At DataForge, we have spent the past 6+ years researching the fastest, easiest, and most extensible ways to build and maintain transformation code. Our mission is to help teams focus on the logic and skip as many tedious or complex steps as possible - without sacrificing a developer’s ability to build custom logic.
The Problem
The majority of enterprise data engineering code deployed today is structured as a monolith, combining transformation logic with persisted database tables. Monolithic code lacks flexibility and often results in an unmanageable mess of spaghetti code as new source and target datasets are added over time. Software engineering has solved this problem by separating transformation logic and state. This separation combined with concepts such as functional programming, microservices, and other principals make code easier to build, extend, and manage.
There are two primary reasons data engineering has lagged behind software best practices and principals:
Data transformation code by nature changes the state of external objects (database tables).
This side-effecting forces code to follow imperative computer science patterns rather than declarative.
Many data transformation tools are scoped at the table/dataset level and can’t be split into modular and composable functional code blocks.
To illustrate these points, let’s use SQL: the most popular data transformation language today. SQL DML is an immensely powerful scripting language that can handle very complex transformations. SQL SELECT statements are declarative in isolation: every SQL platform includes a query engine that translates a SQL statement into an optimal physical data execution plan, allowing developers to focus on logic.

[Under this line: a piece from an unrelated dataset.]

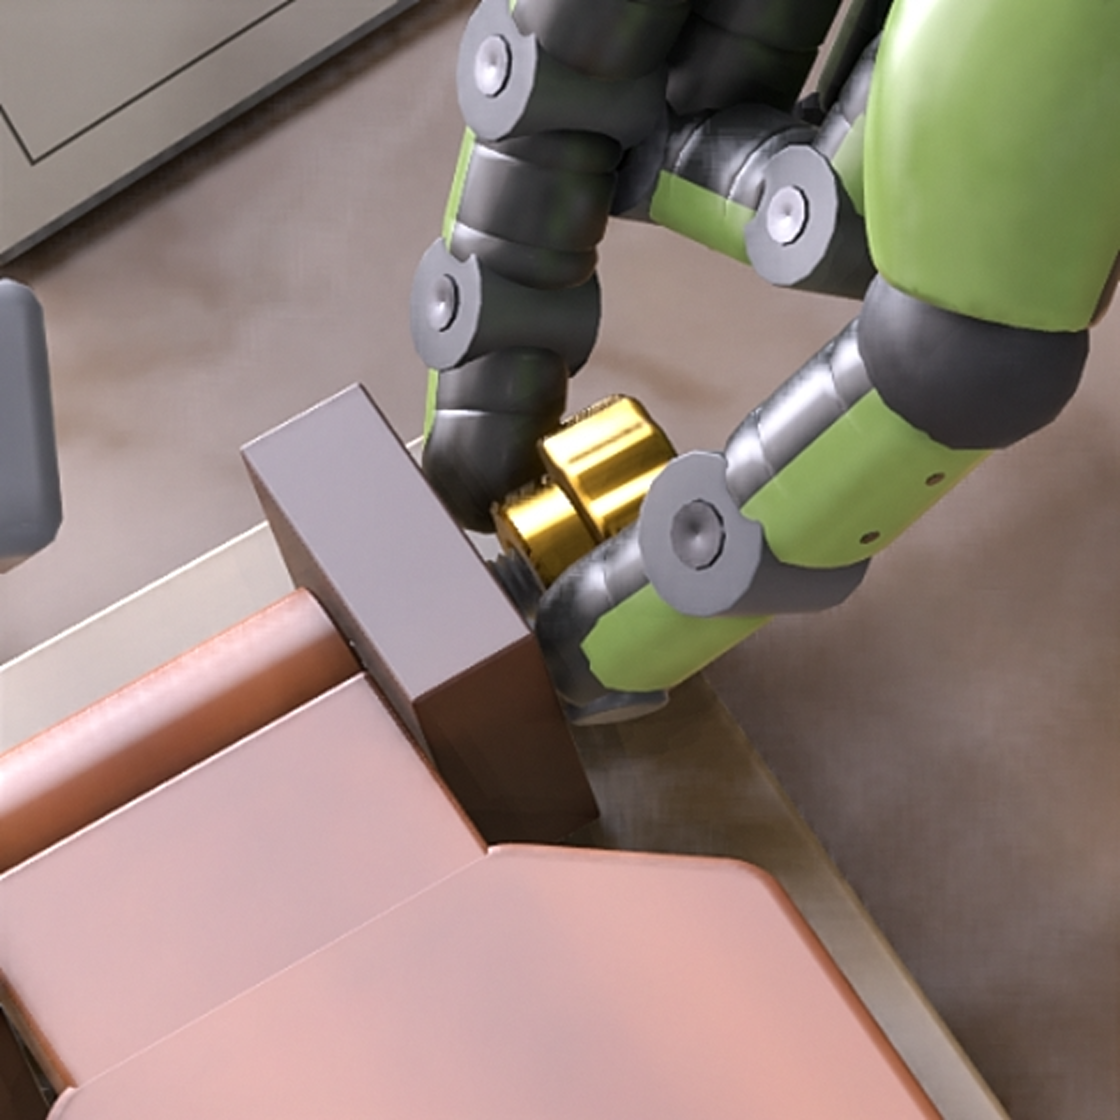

However SQL has some key traits that make it challenging to use for complex transformation development:
SQL was created as an interactive command tool. It does not support key modern programming language features such as object oriented or functional programming structures, libraries, or packages.
The minimal unit of transformation is a dataset (table), limiting the way transformation code can be structured, managed, and re-used.
Multi-statement queries with INSERT, DELETE, UPDATE, and other built-in statements are imperative and require external procedural scripting harnesses to ensure proper order of operations.
In addition to these key traits, SQL alone lacks structures or frameworks to prevent multiple statements or scripts from side-effecting the same object or table. This opens the door to imperative patterns and complex webs of state-dependent logic.
As illustrated above, every black-box of transformation logic not only operates at the table level, but multiple different transformation scripts can side-effect or modify a target table. Target tables can also be used as inputs to the same script, creating stateful “can only run once” or “must be run exactly twice” patterns in the processing chain.
Apache Spark took the first step towards declarative programming schemes by introducing the concept of immutable DataFrames (and later Datasets). Spark also introduced Scala and Python APIs that with careful use can be implemented with declarative patterns.
Tools like dbt then furthered this trend by replacing DataFrames with dbt models and simplifying the code from Python or Scala to something more SQL-like. The primary tradeoff is transformations can only be strictly defined at the table-level due to the SQL-like nature.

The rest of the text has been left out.